Sunday, April 29, 2012

In Portugal the problem is the lack of supply of credit, not the demand

In his latest article on the Eurozone, Ambrose Evans-Pritchard points to the collapse of demand for credit in the Eurozone (hat tip Greg Merrill).
The Telegraph: - The long-feared credit crunch has mutated instead into a collapse in DEMAND for loans. Households and firms are comatose, or scared stiff, in a string of countries.

Demand for housing loans fell 70pc in Portugal, 44pc in Italy, and 42pc in the Netherlands in the first quarter of 2012. Enterprise loans fell 38pc in Italy. The survey took place in late March and early April, and therefore includes the second of Mario Draghi’s €1 trillion liquidity infusion (LTRO).
This blanket assessment however is not entirely correct. In certain Eurozone nations demand for credit, particularly from small and medium size enterprises still exists. This demand is not always about expansion. Many of these businesses rely on credit to finance inventories, meet payroll, etc. The problem is often the declining availability of credit.
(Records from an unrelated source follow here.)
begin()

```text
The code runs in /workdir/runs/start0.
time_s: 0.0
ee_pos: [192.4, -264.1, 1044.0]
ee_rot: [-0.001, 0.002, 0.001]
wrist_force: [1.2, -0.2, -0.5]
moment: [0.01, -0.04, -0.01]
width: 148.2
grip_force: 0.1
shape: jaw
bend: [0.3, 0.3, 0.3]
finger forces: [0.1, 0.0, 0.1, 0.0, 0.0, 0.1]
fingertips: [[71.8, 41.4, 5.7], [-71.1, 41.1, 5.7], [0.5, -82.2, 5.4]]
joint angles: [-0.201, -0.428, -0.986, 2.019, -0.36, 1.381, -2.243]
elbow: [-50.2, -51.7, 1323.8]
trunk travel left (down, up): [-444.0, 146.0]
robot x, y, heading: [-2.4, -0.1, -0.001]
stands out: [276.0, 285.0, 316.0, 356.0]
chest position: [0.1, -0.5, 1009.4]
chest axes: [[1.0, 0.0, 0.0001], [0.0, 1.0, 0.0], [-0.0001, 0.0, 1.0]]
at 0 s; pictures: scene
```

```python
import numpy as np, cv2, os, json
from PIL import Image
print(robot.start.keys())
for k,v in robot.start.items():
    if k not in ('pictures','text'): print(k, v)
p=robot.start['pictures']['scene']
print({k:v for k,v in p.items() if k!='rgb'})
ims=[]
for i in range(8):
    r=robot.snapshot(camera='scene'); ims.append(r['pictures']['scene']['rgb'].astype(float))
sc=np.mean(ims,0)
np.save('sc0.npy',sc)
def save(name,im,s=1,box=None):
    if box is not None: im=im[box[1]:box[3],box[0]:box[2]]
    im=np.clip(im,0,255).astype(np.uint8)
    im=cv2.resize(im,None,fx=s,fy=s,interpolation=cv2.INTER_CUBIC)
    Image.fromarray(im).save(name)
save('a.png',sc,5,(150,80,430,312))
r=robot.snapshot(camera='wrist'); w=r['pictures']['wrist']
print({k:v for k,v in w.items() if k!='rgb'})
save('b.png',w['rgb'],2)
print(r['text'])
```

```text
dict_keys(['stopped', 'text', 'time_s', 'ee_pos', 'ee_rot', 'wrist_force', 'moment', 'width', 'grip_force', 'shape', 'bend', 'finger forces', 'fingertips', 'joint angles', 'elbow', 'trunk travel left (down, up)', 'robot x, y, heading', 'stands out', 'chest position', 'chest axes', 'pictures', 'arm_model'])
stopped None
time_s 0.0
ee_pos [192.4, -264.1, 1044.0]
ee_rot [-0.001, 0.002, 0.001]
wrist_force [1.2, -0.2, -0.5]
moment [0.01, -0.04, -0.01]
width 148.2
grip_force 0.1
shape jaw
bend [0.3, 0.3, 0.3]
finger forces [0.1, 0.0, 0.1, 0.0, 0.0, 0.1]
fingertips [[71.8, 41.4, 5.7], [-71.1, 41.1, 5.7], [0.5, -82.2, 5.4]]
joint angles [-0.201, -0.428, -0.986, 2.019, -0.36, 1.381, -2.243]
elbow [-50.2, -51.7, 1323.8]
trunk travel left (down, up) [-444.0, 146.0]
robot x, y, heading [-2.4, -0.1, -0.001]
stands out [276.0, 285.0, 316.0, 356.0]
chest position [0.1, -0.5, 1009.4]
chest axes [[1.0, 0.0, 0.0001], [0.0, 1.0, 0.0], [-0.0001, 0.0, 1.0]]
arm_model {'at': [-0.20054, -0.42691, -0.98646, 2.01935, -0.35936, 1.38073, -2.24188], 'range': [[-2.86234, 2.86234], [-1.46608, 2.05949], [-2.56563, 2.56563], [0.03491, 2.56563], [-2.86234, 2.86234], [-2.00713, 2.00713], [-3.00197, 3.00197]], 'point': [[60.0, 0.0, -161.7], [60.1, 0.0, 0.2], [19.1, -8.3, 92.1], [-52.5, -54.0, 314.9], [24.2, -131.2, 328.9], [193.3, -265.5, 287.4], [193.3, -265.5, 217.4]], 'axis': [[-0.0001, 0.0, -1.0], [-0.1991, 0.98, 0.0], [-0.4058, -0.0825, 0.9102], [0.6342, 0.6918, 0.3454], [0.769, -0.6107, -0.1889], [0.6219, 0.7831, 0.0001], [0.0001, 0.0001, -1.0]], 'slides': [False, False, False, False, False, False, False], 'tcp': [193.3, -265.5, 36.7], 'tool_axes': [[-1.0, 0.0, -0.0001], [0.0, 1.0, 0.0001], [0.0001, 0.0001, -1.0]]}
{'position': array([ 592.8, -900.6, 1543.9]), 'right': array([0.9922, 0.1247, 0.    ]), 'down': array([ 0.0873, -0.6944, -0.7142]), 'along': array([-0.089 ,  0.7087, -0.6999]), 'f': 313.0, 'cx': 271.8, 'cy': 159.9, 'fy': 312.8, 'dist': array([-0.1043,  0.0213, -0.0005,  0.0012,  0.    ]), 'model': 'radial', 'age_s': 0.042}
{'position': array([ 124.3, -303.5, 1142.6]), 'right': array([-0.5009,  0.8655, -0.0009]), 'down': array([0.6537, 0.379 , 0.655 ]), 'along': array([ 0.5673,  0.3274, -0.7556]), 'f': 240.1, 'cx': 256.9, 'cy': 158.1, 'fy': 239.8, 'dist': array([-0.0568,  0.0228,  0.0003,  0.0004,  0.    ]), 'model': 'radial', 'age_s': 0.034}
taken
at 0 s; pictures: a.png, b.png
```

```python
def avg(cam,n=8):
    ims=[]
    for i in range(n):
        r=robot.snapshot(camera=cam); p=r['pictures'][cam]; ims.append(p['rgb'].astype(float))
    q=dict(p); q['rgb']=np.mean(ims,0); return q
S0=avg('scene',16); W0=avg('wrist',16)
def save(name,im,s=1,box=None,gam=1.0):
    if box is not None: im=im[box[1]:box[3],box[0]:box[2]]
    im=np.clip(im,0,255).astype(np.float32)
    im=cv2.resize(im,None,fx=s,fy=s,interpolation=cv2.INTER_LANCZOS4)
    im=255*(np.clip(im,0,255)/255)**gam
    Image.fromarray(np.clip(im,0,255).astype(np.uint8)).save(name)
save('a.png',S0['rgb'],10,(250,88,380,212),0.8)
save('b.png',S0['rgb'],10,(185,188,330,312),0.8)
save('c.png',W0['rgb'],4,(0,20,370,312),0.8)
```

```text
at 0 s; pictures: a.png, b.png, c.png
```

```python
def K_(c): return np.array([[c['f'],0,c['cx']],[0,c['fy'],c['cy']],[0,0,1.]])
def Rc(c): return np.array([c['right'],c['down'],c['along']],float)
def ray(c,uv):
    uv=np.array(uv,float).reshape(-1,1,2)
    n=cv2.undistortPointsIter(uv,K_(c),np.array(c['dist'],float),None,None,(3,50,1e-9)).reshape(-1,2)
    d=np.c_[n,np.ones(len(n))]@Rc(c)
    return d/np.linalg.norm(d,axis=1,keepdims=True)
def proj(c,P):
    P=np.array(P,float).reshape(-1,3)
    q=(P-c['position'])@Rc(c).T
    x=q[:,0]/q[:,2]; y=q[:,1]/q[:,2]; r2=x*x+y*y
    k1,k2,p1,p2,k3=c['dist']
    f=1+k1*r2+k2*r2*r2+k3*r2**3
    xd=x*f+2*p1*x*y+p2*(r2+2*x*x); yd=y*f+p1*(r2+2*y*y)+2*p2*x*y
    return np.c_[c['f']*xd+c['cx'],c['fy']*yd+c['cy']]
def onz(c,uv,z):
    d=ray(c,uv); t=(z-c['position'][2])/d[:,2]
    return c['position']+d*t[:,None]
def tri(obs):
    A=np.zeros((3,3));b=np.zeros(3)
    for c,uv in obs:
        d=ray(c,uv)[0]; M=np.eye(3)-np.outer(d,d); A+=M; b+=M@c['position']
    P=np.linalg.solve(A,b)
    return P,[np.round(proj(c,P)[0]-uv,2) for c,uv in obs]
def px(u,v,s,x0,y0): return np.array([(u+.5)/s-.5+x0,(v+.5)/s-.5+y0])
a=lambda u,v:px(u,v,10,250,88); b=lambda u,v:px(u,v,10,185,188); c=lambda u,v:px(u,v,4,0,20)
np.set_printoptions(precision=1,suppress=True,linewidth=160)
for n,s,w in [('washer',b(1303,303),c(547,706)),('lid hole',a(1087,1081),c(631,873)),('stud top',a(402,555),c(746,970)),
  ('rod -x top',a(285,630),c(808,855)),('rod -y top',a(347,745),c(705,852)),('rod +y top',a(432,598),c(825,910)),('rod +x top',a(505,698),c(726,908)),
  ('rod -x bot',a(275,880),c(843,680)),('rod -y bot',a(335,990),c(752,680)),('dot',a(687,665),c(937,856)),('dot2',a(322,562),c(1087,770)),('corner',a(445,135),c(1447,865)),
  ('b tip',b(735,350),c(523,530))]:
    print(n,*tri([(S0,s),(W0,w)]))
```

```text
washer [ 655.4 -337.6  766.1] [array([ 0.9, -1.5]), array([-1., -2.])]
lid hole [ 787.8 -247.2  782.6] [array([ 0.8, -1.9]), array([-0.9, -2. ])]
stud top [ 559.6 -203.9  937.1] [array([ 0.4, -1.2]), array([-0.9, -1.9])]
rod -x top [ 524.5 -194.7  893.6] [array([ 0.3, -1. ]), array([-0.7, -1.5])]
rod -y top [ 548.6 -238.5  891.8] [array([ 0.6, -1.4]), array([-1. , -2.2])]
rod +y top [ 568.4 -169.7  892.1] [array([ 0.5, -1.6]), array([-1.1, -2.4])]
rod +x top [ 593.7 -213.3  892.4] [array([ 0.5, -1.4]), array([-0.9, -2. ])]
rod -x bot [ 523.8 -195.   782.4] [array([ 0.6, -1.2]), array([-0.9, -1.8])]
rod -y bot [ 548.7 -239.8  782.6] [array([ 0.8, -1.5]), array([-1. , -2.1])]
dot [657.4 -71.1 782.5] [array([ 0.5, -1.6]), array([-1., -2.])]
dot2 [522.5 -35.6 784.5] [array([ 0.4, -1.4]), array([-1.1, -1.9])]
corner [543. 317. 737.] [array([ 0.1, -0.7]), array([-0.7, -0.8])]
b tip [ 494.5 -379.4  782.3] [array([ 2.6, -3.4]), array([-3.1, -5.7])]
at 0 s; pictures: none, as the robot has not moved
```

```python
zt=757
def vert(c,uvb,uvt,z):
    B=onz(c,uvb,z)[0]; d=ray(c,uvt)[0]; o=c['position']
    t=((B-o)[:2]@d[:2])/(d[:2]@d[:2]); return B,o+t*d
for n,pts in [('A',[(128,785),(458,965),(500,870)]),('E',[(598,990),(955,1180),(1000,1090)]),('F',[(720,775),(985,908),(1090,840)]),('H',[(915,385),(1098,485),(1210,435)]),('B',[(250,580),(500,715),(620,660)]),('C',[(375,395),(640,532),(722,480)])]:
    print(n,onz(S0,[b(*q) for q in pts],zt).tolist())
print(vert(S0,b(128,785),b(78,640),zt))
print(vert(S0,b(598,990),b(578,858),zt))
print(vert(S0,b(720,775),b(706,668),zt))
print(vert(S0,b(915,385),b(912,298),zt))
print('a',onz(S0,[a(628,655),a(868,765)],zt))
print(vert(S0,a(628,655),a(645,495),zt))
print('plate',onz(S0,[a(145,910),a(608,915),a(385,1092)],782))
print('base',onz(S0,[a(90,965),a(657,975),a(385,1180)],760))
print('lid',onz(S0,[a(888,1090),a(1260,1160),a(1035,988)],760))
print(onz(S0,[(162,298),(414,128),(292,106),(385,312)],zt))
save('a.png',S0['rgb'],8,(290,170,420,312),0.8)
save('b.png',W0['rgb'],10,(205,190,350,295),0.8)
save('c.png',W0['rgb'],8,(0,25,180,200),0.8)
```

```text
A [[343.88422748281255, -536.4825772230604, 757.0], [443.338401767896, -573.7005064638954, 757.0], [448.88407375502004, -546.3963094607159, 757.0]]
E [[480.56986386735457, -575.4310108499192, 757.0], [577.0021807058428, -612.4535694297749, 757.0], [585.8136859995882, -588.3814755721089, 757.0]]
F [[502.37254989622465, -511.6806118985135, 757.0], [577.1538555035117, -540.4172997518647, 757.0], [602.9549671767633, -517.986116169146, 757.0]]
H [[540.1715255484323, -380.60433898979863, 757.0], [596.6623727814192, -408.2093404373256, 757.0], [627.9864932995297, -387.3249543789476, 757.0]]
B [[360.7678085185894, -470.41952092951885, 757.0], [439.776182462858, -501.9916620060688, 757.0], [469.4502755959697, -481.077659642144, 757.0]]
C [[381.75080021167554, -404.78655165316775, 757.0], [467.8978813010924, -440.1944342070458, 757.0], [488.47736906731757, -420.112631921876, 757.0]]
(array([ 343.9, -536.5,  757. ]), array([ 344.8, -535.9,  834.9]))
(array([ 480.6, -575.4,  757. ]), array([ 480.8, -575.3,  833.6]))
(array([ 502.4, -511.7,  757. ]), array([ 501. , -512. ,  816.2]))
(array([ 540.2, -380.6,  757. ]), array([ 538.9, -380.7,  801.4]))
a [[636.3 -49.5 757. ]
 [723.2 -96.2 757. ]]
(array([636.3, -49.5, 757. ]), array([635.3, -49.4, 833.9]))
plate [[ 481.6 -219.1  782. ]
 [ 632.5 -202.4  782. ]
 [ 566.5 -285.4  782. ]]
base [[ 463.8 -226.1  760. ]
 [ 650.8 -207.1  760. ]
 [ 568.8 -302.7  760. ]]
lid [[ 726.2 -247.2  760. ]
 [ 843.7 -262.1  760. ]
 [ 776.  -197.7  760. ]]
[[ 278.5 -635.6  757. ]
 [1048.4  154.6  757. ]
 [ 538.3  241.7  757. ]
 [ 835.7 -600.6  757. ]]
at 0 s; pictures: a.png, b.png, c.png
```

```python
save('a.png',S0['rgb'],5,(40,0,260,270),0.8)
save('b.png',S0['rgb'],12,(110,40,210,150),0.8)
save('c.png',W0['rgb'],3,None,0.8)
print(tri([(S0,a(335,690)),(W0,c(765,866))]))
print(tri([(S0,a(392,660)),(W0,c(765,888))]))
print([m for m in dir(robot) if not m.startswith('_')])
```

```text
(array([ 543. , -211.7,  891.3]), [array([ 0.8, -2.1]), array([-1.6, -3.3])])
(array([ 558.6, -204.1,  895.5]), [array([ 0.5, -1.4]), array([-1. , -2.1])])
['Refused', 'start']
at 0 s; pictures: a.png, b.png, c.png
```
Let's take a look at Portugal for example. Here are the results from Banco de Portugal (Portugal's central bank) survey of the nation's credit conditions. The assessments of credit for enterprises clearly point to rising demand and dwindling supply (dashes indicate the expectations of credit institutions).

Source: Banco de Portugal

Source: Banco de Portugal

Mr. Evans-Pritchard rightfully points out that demand for credit from households has declined dramatically in the past couple of years. But that is not new. The largest credit demand declines from households in Portugal took place in late 2010 to early 2011. In fact demand for mortgages is expected to reverse the declines (though ever so slightly) in 2012 Q2 as household formation takes its course. The problem is that the supply of credit for mortgages is expected to decline just when the demand begins to stabilize.

Source: Banco de Portugal

A survey from the ECB (hat tip Kostas Kalevras) also points to an increasing demand for credit that corresponds to dwindling supply. Below are the responses of small and medium-sized enterprises in Portugal that identified "access to finance as the most pressing problem" (percentage of respondents).

"Access to finance as the most pressing problem" (percentage of respondents; source: the ECB) 

It is likely that many households and businesses, keenly aware of the lack of available credit, are simply not seeking new funding now, which translates into what looks like declining demand. But at least when it comes to credit conditions in Portugal, the problem is the lack of supply, not the demand.